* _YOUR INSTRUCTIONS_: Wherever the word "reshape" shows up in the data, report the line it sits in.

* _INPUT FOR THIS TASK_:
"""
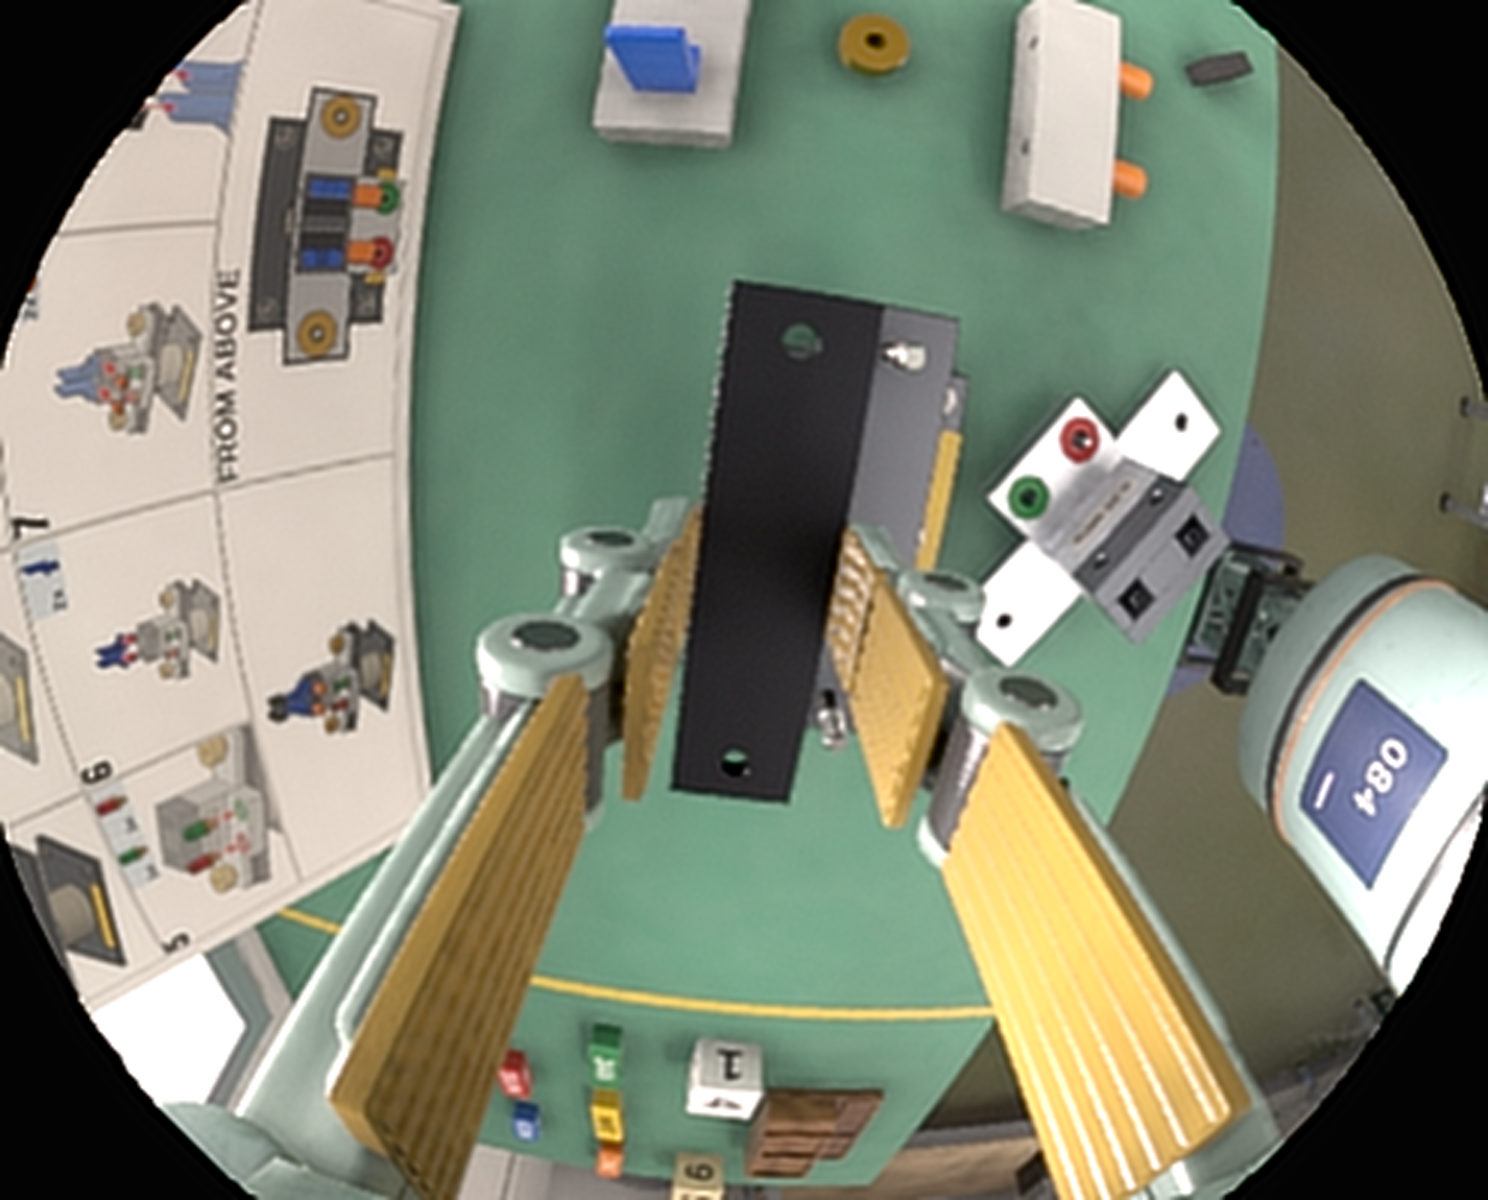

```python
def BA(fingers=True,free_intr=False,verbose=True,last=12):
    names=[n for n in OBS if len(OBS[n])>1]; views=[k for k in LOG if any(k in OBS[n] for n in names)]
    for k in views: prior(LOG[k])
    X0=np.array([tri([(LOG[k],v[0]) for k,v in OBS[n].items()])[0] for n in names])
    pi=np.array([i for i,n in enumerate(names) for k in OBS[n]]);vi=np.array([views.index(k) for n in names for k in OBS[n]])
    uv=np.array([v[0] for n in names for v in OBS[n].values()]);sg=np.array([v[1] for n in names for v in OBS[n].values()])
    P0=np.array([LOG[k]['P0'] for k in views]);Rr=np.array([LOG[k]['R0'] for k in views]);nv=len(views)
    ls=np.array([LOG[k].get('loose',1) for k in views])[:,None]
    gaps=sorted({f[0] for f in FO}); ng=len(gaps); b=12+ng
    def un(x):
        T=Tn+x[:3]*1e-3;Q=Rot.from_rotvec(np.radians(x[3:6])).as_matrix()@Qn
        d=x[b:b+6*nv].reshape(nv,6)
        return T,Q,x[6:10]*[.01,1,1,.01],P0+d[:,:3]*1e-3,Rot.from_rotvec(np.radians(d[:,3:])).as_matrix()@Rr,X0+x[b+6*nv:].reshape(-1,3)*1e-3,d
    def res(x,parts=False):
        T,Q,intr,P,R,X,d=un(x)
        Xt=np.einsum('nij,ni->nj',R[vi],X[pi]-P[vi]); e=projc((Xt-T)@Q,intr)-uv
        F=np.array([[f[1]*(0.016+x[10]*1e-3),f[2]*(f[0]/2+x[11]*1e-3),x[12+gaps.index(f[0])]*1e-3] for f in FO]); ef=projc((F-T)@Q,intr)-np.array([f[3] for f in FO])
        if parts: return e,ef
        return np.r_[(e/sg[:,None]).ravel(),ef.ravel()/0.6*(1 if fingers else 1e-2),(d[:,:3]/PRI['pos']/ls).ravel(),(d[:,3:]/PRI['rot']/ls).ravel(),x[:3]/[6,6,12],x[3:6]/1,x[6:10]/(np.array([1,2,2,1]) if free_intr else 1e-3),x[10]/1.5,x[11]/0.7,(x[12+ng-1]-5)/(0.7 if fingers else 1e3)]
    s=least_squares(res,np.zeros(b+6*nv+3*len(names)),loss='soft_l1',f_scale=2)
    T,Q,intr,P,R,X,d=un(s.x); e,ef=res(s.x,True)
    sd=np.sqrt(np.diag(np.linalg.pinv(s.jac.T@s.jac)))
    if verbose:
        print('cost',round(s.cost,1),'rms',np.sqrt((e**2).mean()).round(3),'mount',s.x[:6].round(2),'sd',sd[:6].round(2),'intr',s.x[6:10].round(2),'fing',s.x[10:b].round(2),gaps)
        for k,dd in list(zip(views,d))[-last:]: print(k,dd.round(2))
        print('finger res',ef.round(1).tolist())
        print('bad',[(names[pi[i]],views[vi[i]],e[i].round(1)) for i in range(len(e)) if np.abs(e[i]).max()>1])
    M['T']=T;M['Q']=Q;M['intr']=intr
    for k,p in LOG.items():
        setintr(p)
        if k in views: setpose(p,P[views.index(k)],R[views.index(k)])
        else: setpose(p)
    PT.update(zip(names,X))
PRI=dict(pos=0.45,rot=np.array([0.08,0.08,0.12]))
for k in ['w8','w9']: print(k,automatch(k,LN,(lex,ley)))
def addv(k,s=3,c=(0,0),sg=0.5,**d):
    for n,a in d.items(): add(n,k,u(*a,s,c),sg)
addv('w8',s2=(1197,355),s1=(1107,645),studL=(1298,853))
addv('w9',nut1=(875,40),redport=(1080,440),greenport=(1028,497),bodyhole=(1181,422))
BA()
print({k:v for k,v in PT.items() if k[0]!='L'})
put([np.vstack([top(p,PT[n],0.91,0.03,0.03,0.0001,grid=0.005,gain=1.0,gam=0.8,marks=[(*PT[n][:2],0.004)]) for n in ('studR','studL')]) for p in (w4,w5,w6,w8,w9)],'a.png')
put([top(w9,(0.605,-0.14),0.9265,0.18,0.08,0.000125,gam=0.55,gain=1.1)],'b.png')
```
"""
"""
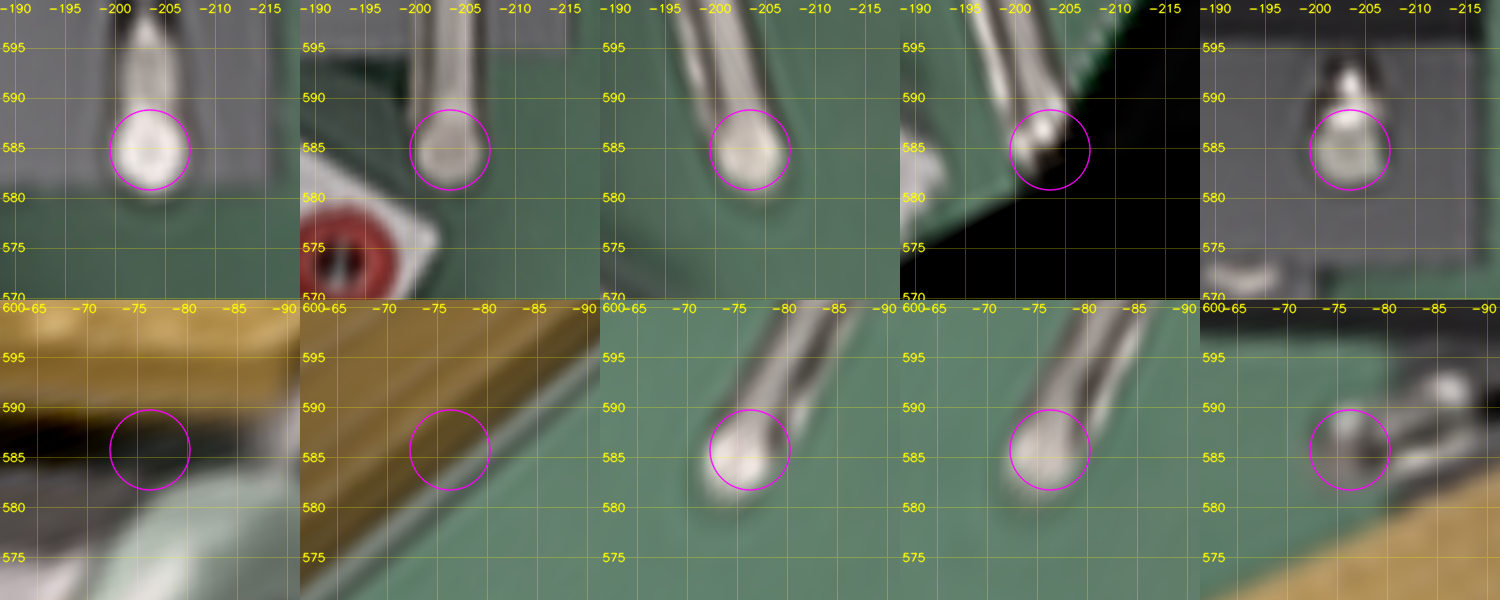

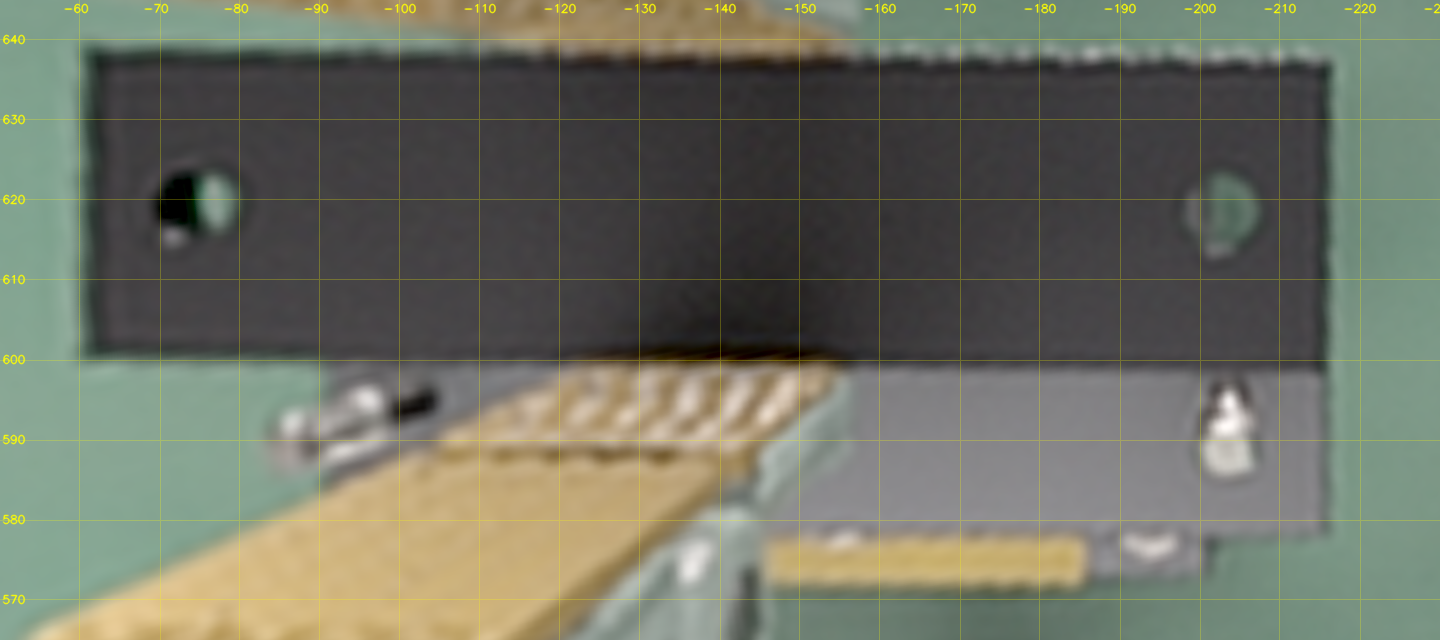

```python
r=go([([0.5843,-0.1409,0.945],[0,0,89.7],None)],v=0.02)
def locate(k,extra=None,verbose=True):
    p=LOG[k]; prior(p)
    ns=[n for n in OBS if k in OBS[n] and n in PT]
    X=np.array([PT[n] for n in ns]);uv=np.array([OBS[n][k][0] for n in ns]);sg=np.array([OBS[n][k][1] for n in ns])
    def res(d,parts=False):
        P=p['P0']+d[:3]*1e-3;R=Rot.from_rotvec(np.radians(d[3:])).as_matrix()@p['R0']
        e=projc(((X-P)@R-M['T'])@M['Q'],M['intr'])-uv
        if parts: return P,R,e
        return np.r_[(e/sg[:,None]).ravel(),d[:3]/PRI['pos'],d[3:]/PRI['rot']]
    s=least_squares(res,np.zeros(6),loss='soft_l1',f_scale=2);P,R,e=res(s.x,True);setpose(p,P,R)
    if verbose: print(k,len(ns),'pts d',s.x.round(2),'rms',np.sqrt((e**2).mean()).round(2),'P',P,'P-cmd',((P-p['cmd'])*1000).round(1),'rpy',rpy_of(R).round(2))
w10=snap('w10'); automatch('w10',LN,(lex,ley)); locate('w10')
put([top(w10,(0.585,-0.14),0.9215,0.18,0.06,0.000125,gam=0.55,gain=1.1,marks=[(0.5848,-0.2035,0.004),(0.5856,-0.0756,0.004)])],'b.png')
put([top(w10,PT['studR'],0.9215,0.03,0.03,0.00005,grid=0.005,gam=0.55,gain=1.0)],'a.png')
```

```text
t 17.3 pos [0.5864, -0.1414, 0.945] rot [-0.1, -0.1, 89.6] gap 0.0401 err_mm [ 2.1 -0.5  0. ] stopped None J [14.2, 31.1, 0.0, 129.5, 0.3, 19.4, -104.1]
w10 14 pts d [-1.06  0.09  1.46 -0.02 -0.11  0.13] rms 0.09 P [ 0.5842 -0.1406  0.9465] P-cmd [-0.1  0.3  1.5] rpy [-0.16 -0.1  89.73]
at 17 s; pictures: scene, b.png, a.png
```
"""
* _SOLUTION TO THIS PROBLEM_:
        d=x[b:b+6*nv].reshape(nv,6)
        return T,Q,x[6:10]*[.01,1,1,.01],P0+d[:,:3]*1e-3,Rot.from_rotvec(np.radians(d[:,3:])).as_matrix()@Rr,X0+x[b+6*nv:].reshape(-1,3)*1e-3,d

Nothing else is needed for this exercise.